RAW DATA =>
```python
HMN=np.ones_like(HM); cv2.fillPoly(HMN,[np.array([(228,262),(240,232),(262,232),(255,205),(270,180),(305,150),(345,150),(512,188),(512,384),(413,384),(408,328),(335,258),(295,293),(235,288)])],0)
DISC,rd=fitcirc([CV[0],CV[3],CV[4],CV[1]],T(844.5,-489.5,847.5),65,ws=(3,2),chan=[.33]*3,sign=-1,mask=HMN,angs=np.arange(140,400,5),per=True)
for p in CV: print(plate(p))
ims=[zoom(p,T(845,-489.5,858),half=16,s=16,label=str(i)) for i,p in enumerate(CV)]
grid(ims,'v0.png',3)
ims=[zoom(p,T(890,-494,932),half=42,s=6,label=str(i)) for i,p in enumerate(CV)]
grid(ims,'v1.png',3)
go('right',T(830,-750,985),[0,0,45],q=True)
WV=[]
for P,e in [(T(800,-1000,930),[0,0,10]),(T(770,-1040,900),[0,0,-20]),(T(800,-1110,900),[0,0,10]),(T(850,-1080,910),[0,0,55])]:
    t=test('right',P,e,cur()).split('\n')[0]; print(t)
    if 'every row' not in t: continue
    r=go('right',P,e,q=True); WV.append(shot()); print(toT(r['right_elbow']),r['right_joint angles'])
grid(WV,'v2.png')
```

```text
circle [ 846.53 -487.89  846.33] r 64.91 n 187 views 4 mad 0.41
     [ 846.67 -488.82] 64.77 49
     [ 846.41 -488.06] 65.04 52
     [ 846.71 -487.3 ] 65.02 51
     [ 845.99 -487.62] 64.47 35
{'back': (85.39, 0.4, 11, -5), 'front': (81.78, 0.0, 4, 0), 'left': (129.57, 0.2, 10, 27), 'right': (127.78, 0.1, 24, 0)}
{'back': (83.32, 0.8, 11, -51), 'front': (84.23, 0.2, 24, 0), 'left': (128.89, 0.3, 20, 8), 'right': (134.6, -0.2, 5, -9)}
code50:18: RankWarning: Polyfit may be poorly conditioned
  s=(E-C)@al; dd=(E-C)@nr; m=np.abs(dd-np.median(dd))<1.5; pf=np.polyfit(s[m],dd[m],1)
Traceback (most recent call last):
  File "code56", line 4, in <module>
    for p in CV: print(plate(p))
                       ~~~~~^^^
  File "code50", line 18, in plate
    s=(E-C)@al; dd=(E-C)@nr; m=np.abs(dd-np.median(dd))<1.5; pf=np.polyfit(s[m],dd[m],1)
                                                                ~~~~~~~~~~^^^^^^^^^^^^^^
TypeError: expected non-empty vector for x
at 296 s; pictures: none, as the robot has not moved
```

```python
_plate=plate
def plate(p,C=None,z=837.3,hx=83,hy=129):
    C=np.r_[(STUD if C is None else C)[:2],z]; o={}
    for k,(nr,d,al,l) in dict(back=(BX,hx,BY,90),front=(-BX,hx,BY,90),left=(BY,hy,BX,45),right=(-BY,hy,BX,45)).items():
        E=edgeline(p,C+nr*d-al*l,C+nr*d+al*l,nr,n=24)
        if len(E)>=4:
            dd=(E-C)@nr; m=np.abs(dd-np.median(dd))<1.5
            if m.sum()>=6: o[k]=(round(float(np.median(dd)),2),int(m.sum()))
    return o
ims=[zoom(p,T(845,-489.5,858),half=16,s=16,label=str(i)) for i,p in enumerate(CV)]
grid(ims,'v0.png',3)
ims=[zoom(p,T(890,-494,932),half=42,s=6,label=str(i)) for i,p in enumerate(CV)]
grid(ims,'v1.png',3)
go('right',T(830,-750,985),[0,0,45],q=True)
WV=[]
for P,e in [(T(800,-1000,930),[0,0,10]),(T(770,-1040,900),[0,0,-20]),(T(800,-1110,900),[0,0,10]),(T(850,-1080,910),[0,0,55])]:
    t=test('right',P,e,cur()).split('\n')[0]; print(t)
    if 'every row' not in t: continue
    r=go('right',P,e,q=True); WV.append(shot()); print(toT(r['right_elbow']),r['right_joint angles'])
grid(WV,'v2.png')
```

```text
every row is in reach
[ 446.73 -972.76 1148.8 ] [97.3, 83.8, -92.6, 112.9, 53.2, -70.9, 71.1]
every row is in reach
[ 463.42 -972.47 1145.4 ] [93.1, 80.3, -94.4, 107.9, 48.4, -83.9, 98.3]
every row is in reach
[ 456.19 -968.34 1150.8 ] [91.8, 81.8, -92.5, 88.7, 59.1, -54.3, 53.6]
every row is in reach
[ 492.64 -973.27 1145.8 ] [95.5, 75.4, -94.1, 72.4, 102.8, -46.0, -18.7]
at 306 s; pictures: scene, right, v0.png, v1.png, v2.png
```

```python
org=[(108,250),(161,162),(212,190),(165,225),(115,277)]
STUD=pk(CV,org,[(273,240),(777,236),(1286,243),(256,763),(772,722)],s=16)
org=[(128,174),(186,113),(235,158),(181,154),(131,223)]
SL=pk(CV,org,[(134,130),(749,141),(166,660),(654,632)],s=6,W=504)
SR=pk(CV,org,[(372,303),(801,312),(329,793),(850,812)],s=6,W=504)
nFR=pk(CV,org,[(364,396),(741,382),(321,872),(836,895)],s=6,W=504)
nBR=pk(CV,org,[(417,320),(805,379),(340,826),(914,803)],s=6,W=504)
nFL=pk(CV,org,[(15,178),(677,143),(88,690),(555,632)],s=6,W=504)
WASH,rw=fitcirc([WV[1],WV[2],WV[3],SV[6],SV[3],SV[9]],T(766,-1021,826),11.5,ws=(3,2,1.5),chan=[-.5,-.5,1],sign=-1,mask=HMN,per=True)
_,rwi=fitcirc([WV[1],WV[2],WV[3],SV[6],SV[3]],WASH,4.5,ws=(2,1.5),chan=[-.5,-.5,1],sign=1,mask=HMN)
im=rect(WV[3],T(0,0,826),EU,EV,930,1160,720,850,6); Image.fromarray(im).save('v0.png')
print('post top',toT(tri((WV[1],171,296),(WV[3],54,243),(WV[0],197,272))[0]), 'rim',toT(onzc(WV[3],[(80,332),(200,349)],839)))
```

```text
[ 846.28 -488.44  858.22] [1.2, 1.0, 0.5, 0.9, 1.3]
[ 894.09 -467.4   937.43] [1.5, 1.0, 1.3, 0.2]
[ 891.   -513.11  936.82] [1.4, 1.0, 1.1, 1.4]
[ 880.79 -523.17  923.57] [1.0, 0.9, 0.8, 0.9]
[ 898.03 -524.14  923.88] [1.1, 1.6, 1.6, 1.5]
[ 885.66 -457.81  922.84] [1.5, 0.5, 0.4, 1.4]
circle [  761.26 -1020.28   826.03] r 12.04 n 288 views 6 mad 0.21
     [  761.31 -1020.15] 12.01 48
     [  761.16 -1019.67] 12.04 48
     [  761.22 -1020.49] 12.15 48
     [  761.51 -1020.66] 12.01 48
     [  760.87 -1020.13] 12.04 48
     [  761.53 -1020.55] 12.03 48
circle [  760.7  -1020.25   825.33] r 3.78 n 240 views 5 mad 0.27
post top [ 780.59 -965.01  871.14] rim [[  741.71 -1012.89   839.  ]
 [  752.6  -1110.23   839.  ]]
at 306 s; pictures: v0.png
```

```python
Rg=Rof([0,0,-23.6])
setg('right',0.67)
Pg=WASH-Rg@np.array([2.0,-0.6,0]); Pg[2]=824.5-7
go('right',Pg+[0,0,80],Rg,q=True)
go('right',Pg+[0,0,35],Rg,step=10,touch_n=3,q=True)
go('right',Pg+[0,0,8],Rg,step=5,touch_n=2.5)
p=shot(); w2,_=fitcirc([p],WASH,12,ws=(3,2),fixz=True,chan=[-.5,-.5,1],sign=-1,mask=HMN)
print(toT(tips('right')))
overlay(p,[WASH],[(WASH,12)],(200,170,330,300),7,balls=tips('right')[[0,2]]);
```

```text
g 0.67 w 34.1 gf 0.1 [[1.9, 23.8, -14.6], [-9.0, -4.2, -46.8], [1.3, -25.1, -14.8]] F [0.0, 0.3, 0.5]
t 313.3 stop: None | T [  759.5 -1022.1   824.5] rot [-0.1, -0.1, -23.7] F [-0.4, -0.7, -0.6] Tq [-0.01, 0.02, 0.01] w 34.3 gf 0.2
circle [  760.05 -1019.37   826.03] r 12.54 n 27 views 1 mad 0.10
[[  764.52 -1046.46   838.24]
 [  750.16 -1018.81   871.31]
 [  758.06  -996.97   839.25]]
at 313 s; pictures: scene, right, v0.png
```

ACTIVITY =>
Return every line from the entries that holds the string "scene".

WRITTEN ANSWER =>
at 306 s; pictures: scene, right, v0.png, v1.png, v2.png
at 313 s; pictures: scene, right, v0.png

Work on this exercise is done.